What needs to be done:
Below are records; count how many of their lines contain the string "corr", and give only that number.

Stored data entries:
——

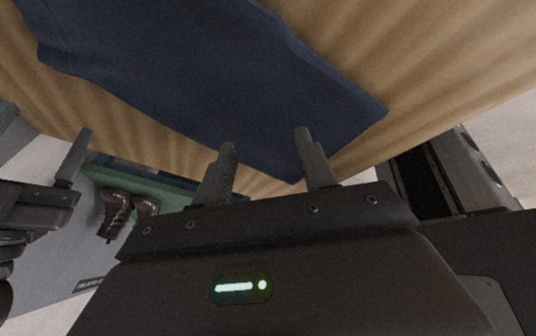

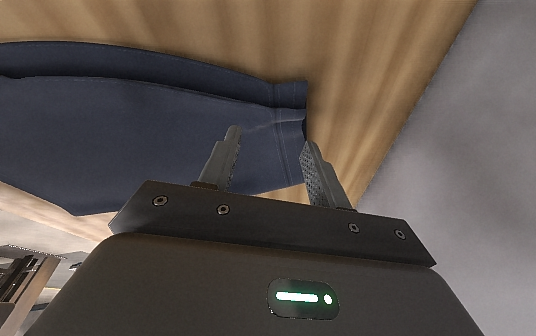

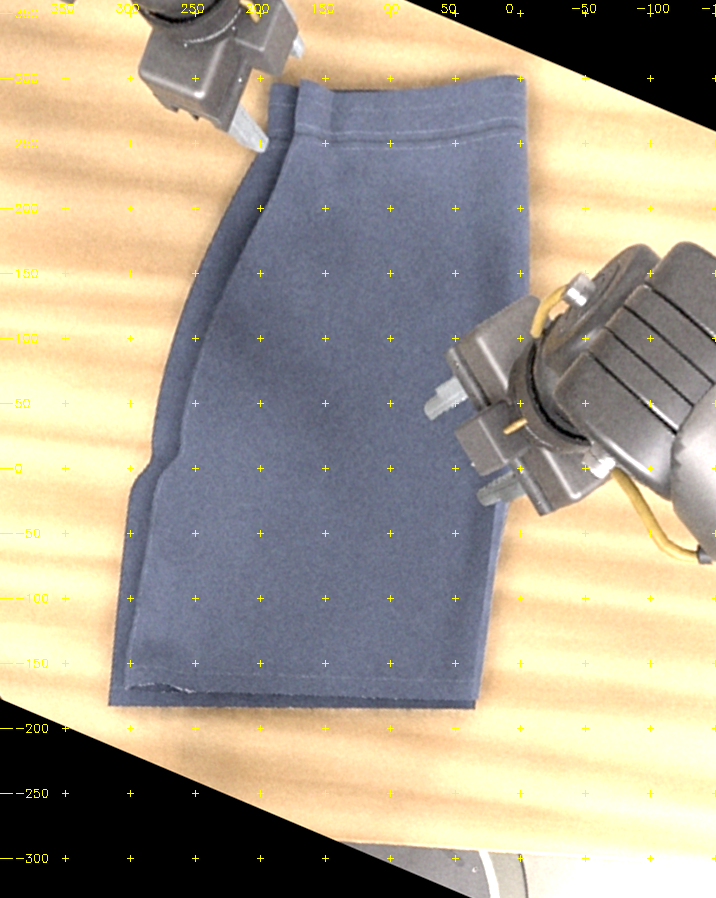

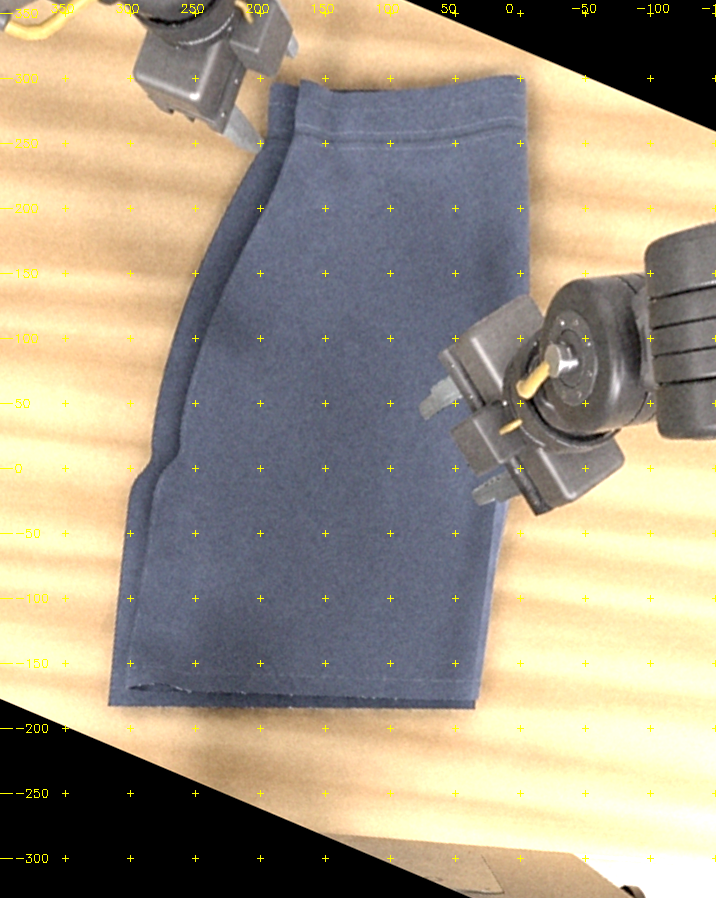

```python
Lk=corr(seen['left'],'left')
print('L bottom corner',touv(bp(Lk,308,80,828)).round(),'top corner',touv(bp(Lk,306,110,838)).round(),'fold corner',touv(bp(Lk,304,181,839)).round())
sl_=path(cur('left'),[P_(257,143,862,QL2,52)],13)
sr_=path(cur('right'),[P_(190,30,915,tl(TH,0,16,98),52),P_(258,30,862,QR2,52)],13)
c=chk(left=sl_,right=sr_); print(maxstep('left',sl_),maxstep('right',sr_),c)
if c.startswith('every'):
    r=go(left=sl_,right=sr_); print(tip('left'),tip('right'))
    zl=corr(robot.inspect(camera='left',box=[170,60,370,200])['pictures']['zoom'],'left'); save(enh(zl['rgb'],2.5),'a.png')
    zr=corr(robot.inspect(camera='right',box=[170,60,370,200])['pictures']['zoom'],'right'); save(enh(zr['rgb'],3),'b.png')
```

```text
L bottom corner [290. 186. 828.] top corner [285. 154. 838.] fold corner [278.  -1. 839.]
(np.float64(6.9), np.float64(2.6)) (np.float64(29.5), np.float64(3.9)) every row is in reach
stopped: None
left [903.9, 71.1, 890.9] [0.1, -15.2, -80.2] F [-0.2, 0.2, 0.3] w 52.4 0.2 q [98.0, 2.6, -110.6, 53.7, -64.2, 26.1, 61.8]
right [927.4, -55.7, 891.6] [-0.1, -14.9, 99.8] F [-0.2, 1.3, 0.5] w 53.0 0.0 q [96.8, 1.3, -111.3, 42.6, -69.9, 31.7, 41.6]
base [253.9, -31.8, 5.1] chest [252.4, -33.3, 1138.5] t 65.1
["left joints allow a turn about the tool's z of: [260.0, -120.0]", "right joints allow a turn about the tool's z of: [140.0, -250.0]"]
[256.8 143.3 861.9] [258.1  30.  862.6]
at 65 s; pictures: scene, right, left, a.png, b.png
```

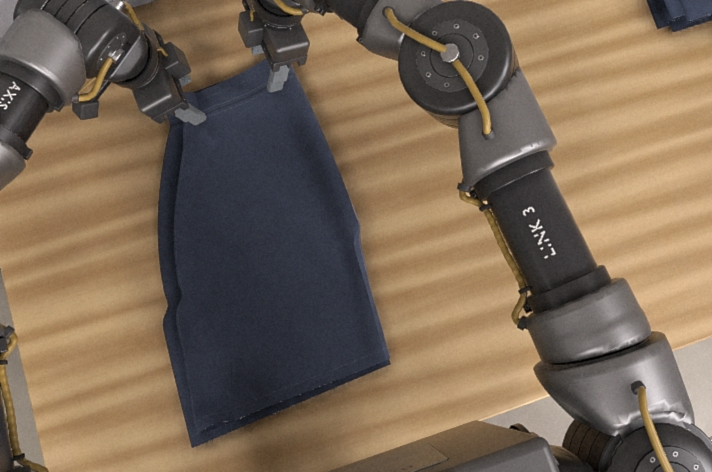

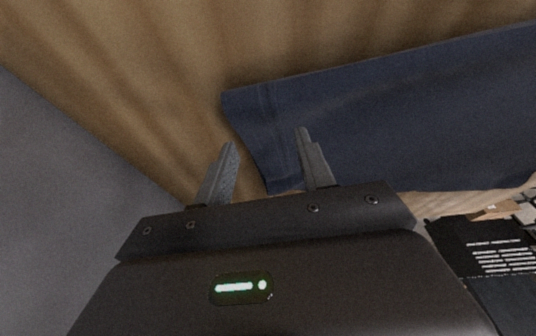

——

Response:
3